Reviews

Portraits in Song (tour)

Elizabeth Mansfield is a brave soul. For the past few years, she has toured
successfully in a succession of one-woman musical shows, and indeed, not so
long ago, was nominated for an Olivier award for her performance as Marie
Lloyd.

Her current presentation serves up thumb-nail sketches of the lives and
times of singer Edith Piaf and writer Bertolt Brecht, skilfully combining a straight-
to-audience approach with songs with which each was memorably associated.
The evening is a first-person, autobiographical account of the principal
events in their lives, yet it is more too.

The words are so elegantly
constructed that this is much more than a standard ‘and then I met’
bio-formula. Mansfield and her co-writer, Steve Trafford (who also translated
the Piaf lyrics), manage to get to the heart and soul of their subjects, and
the songs are so skilfully interwoven that they truly add to the story.

Piaf and Brecht sound like an improbable pairing – Piaf the street singer and
sometime prostitute who wore her heart on her sleeve, and Brecht, the
disenchanted and intellectual product of a bourgeois upbringing. Yet in the
way they are presented by Mansfield they appear as two sides of the same
coin. Piaf brought her chansons, stories of love and loss, from the Parisian
street to the middle classes, Brecht was the converse, analysing and
theatricalising his cynicism. Mansfield presents both in a form that makes them accessible to the masses.

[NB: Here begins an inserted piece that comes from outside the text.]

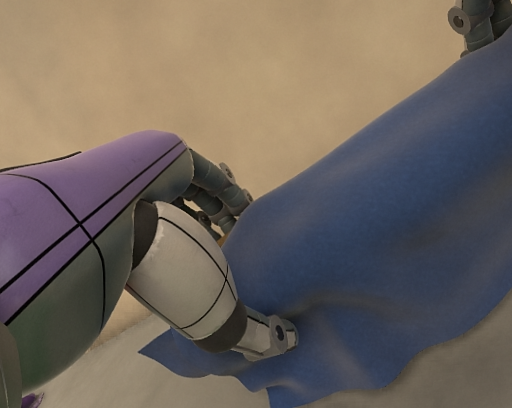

It is a fascinating mix and is performed impeccably by Mansfield in a
minimalist cabaret setting, accompanied only by her musical director
Russell Churney, whose piano takes centre stage. During the first half of
the evening, Mansfield makes no attempt, in the nine (largely familiar) songs to
impersonate Piaf’s tremulous gargle, but instead concentrates on a
meaningful reading of the excellent English lyrics which in themselves offer
little pleasures in their internal rhymes and unlikely metre. Her version of
“Milord” is outstanding.

The Brecht songs are equally well, if not better, performed. The dozen on offer are the usual Weill/Eisler suspects, derived from Brecht’s musical
plays, but no less welcome as a result. Mansfield brings the
necessary hard edge as well as a sentimental side to the familiar jerky melodies,
the words (also in excellent translations) being a priority. “Mack the
Knife” (which opens this half of the set) is performed in what can only be
described as a sinister growl and prowl round the piano. It was a joy to
behold, as was Surabaya Johnny and Alabama Song

If one was to be in the least critical, I’d suggest more movement from the performer
would have been an advantage. As a trained dancer, Mansfield is a
natural mover, and shaking a leg or two at appropriate moments would not
have gone amiss. Otherwise, a glorious evening for lovers of this type of
entertainment.

– Stephen Gilchrist (reviewed at Greenwich Theatre)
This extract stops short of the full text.